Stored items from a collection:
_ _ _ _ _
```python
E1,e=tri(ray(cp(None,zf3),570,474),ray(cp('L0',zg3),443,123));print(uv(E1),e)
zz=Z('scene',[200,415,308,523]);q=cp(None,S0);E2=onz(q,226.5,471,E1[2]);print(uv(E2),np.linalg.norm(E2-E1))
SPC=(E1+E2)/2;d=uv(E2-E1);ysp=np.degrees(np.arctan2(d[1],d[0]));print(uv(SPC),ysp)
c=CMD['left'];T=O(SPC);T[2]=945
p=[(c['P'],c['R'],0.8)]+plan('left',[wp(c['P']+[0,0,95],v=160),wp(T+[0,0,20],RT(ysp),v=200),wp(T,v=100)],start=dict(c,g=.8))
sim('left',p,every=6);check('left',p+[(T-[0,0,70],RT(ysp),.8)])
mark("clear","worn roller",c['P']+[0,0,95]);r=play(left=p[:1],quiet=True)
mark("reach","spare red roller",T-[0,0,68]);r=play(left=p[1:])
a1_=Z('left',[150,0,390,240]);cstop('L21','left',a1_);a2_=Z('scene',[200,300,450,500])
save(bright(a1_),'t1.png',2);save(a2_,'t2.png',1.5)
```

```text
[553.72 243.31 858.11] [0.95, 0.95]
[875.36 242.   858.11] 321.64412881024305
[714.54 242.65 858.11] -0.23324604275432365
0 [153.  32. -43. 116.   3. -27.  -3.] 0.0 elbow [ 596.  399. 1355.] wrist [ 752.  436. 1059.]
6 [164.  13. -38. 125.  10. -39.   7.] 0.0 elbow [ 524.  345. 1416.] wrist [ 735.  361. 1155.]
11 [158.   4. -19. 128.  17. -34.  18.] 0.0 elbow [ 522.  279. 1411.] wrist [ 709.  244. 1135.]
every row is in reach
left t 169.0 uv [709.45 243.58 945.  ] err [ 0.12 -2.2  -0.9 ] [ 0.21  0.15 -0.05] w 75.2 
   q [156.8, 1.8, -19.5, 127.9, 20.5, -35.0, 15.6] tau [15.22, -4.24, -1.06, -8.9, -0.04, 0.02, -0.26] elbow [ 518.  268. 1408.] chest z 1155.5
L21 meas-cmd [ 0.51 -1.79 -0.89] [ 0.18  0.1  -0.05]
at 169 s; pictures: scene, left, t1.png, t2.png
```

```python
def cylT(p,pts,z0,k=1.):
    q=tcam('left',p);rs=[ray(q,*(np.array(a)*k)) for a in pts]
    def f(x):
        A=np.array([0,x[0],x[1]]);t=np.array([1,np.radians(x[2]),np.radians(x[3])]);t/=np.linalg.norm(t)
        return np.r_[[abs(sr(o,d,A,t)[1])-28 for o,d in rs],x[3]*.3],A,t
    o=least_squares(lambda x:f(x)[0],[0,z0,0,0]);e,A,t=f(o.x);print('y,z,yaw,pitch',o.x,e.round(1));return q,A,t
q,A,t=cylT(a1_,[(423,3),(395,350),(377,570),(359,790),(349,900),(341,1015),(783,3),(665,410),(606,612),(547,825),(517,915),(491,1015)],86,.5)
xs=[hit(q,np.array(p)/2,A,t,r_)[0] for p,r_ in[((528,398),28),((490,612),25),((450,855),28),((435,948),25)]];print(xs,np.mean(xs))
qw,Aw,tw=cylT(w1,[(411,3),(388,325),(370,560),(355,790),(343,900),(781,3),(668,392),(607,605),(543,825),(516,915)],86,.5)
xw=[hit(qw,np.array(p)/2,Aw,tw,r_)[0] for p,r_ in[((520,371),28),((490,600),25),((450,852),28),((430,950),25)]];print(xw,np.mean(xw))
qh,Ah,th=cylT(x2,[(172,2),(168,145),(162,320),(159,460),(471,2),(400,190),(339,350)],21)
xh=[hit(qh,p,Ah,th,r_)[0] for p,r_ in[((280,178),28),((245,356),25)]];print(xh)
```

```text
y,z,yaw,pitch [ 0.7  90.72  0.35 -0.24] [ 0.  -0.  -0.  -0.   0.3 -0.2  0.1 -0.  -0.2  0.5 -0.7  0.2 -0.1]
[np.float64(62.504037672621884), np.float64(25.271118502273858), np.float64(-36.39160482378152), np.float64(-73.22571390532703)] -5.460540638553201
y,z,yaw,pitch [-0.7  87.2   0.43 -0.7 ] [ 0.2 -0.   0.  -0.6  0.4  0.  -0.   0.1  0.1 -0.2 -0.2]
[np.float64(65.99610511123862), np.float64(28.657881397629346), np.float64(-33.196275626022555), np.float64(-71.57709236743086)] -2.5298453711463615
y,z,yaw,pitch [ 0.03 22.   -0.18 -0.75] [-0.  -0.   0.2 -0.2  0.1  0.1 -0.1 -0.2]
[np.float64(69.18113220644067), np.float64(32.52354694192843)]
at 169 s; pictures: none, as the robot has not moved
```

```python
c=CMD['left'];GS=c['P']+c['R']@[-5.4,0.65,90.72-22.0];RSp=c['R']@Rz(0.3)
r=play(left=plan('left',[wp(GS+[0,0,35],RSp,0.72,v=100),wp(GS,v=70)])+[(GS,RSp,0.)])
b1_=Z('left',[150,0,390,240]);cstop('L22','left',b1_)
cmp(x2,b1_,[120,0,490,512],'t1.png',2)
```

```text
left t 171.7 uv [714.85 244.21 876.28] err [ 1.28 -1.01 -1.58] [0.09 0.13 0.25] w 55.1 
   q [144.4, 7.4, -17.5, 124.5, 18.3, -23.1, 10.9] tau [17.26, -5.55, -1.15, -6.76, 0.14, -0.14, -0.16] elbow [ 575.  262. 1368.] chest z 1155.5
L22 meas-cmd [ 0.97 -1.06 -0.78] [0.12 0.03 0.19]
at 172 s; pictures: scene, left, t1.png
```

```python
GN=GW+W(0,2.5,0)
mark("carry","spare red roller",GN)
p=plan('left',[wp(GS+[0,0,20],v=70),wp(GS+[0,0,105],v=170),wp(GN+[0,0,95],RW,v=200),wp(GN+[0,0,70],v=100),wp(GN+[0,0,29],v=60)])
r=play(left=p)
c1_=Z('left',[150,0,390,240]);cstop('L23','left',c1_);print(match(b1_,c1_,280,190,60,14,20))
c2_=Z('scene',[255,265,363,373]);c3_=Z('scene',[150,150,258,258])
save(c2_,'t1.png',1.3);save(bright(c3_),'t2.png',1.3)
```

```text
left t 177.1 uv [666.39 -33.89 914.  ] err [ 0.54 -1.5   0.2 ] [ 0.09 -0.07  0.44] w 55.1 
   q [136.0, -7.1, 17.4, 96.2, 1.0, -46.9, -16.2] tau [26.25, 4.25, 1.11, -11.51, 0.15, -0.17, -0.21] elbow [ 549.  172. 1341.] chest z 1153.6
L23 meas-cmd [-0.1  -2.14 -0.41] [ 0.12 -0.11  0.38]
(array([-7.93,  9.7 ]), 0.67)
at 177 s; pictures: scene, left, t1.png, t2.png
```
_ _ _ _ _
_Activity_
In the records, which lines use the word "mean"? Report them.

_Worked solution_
xs=[hit(q,np.array(p)/2,A,t,r_)[0] for p,r_ in[((528,398),28),((490,612),25),((450,855),28),((435,948),25)]];print(xs,np.mean(xs))
xw=[hit(qw,np.array(p)/2,Aw,tw,r_)[0] for p,r_ in[((520,371),28),((490,600),25),((450,852),28),((430,950),25)]];print(xw,np.mean(xw))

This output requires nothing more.